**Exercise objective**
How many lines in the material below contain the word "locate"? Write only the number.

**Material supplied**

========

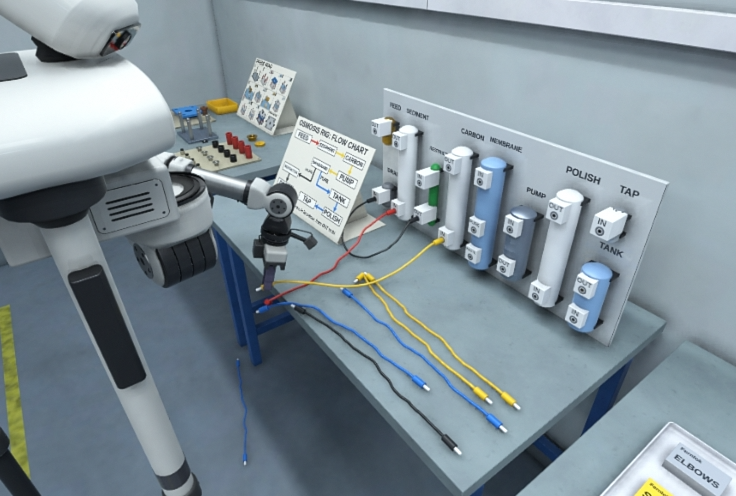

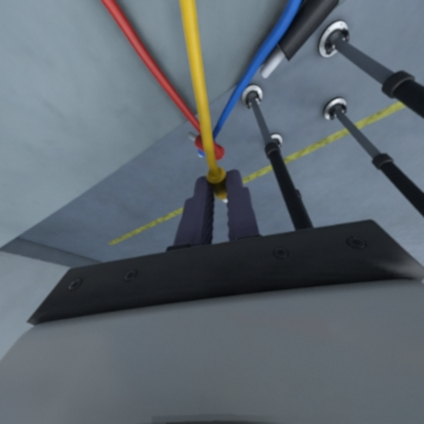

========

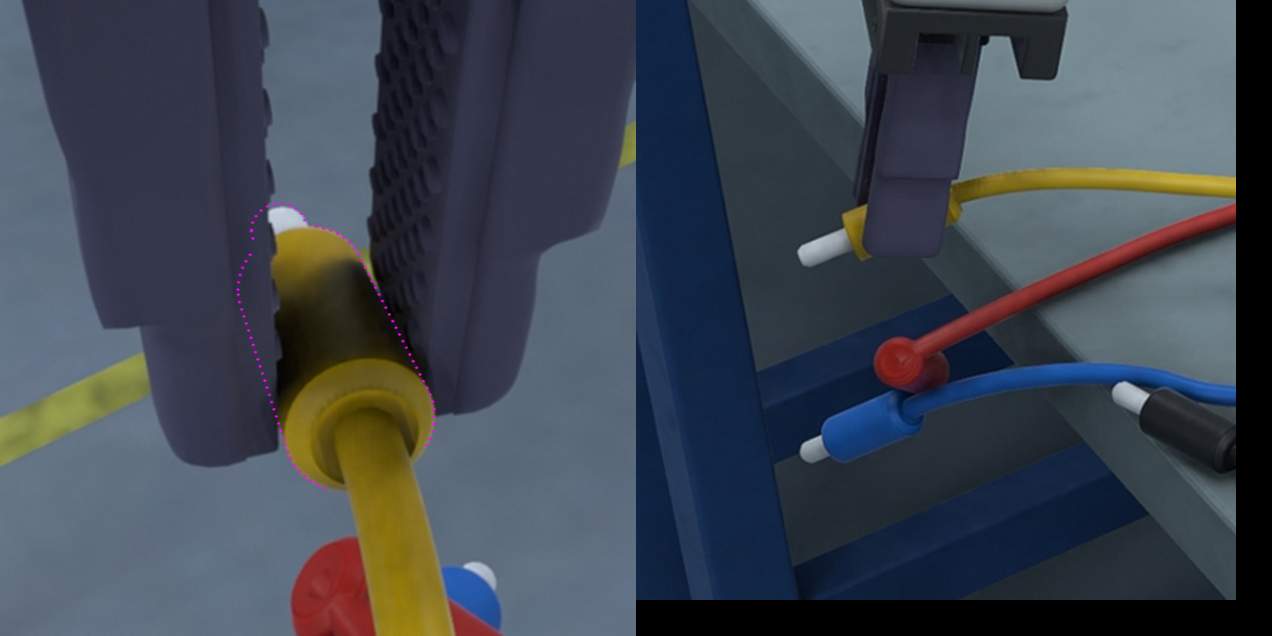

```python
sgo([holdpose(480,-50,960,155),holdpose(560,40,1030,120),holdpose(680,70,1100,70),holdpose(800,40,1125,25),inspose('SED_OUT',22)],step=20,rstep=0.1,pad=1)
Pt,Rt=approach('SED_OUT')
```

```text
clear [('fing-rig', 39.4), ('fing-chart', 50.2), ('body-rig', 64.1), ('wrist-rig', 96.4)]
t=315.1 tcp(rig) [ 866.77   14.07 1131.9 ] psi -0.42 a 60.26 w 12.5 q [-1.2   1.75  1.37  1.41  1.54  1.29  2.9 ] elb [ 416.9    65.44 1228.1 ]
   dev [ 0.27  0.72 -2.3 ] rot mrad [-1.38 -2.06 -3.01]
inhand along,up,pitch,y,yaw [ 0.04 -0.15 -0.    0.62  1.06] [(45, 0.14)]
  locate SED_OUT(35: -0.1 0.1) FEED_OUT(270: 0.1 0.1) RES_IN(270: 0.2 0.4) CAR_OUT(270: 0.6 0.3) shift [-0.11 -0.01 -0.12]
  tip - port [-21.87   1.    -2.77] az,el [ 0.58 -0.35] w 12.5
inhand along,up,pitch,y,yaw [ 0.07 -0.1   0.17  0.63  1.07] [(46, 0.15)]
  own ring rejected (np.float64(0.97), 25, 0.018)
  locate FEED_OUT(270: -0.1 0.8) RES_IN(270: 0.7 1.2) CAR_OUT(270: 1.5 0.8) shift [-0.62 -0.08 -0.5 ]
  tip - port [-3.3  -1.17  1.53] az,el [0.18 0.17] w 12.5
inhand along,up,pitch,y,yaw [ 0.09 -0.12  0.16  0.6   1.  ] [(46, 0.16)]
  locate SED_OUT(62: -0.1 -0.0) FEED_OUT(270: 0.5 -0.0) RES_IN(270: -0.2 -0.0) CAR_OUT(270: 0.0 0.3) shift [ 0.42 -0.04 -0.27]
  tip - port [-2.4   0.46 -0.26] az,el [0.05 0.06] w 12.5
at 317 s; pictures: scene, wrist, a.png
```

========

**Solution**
3